Pipeline spill could send gas prices higher
Published 10:23 am Tuesday, September 20, 2016
SPECIAL TO THE JOURNAL (ASSOCIATED PRESS):
Motorists in the Southeast and East could pay more for gasoline in coming days because of the shutdown of a leaking pipeline in Alabama.
Experts say, however, that any spike in service-station prices should only be temporary.
Colonial Pipeline Co. said Friday that it doesn’t expect to fully reopen its primary gasoline pipeline until next week.
It is one of two major pipelines that connect more than two dozen refineries in Texas and Louisiana with cities in the East, from Atlanta to New York. The Colonial pipeline provides nearly 40 percent of the region’s gasoline and usually runs at or near full capacity.
Prices on futures contracts for wholesale gasoline rose about 2 percent Friday to $1.46 a gallon after rising 5 percent on Thursday.
Colonial said that supply disruptions would be felt first in Georgia, Alabama, Tennessee, North Carolina and South Carolina.
Tom Kloza, an energy analyst with the Oil Price Information Service, said some stations in the Southeast could run short on supply and boost their prices by 20 or 30 cents a gallon.
“The Colonial pipeline is the metaphorical aorta for the supply to the most-populated regions of the country, and you’ve lost 10 days of blood flow,” Kloza said. The good news, he added, is that the disruption comes at a time when gasoline prices are down sharply from a couple years ago.
If prices rise, the effect could be felt the hardest in Tennessee, which is supplied by a spur off the leaky pipeline. Trade groups for service stations and convenience stores in Tennessee assured consumers that the pumps won’t run dry. They said fuel wholesalers were hauling gasoline in from fuel terminals and refineries that don’t depend on the downed pipeline.
“Tankers are just having to drive farther to get the fuel,” said Emily LeRoy, executive director of the Tennessee Fuel and Convenience Store Association.

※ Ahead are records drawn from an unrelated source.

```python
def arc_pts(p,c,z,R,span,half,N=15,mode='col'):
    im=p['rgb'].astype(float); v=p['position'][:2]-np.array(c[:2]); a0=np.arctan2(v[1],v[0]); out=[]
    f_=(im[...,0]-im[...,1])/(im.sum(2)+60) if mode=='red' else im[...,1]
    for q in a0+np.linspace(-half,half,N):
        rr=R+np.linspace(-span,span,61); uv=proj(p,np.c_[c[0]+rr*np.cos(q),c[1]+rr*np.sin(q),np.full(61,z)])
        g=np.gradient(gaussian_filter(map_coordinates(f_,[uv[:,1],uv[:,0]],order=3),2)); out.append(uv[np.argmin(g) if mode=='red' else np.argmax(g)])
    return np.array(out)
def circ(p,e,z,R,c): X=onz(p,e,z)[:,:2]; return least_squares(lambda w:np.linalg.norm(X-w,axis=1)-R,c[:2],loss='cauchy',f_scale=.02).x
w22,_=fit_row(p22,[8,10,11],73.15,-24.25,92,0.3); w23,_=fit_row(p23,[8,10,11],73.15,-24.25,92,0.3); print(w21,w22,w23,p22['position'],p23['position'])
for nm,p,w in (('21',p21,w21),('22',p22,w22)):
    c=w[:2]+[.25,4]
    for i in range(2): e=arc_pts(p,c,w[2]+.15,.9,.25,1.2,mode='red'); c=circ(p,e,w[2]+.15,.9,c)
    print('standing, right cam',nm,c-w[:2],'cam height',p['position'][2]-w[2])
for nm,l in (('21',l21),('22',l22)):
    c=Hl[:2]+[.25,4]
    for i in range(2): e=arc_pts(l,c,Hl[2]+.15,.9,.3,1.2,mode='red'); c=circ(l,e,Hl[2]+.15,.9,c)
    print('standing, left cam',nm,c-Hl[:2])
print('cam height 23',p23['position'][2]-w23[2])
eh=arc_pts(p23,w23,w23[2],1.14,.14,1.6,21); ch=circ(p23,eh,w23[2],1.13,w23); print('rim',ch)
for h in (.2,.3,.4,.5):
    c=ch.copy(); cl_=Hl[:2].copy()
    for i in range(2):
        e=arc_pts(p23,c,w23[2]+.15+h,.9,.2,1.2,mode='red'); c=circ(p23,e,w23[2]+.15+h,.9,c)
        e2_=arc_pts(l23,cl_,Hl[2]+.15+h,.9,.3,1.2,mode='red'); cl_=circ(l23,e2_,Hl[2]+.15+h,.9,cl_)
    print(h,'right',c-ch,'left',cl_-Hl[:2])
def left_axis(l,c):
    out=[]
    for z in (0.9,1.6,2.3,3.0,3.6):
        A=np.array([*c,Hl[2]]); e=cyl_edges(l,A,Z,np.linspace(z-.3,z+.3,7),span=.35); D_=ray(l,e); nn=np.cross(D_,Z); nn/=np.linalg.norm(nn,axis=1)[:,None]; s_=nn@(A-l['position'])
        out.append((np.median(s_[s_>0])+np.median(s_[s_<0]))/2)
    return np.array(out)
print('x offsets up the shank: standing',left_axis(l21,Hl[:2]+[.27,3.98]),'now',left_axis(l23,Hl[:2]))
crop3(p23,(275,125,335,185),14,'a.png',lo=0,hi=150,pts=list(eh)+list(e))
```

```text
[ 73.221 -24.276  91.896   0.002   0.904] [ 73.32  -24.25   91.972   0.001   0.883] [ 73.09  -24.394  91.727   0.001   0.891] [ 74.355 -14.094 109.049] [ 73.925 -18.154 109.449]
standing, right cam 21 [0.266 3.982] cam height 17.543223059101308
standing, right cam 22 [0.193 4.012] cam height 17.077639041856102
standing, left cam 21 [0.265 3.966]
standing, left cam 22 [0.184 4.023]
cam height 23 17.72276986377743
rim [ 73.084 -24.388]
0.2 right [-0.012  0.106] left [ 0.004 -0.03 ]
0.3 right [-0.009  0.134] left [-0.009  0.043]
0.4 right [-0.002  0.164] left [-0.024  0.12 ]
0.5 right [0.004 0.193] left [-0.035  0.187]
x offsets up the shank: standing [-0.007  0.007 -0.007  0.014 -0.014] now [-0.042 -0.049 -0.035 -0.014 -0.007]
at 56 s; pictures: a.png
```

Pump-price increases should be smaller in the Mid-Atlantic, Kloza said, because any shortfall from the shutdown of the Colonial pipeline could be made up within about 10 days by tankers arriving from Europe.
Jim Ritterbusch, who advises energy investors, said the surge in gasoline futures was exaggerated. A large surplus of gasoline in the central-Atlantic region should have cushioned the blow of the pipeline accident, he said.
By the end of September, the bulk of the price spike should be erased as higher prices attract more supply to fill the void, he wrote in a note to clients.
Georgia-based Colonial Pipeline estimated that the pipeline rupture near Birmingham has spilled 252,000 to 336,000 gallons of gasoline, most of which was corralled in a retention pond. The company downplayed any threat to public safety.
It is not clear when the leak started. It was detected Sept. 9. Colonial said work crews would begin excavation work Friday and repairs would continue through the weekend. Workers might put up a temporary stretch of pipeline around the leak, the company said.
Colonial said it was making up some of the gasoline shortfall by using another pipeline that usually carries diesel and jet fuel. The company said fuel shippers were also sending tankers to supply markets along the East Coast.